Spokespeople for Madison Square Garden and the Knicks declined to discuss the genesis for the experiment, or comment further.
The professionalization of basketball has led to, among other things, an unusual convergence of sport and sound. More precisely, though, it is a convergence of basketball and broadcast technology. Broadcast television, in particular, has forever changed the game, such that even the smallest technical details shape people’s expectations about what a basketball game should be.
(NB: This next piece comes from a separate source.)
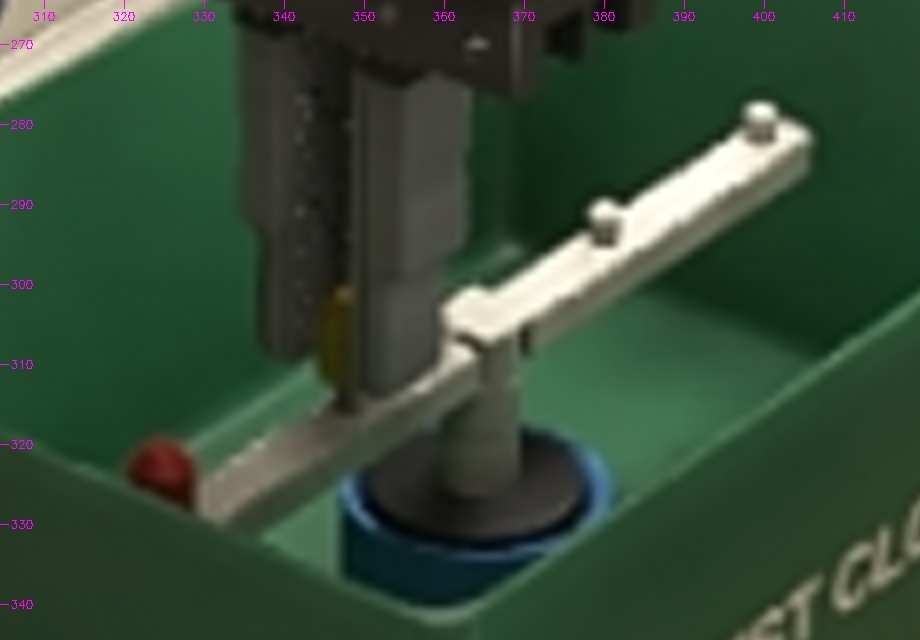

Technicians have come up with all kinds of workarounds to give TV viewers the sense of atmosphere at the actual game. One of the best, and simplest, is the addition of floor-level microphones aimed at capturing the sweet echo of a ball being dribbled down the court. Backboards are also outfitted with contact mics, to amplify bank shots and swishes. (Television networks have been strategic about their use of this technology. They want viewers at home to hear the ball, but not the trash talk among players.) Today, people take for granted these kinds of auditory enhancements—but they’re part of why revisiting classic basketball footage can make historic games seem even older than they actually are. (Also, those shorts.)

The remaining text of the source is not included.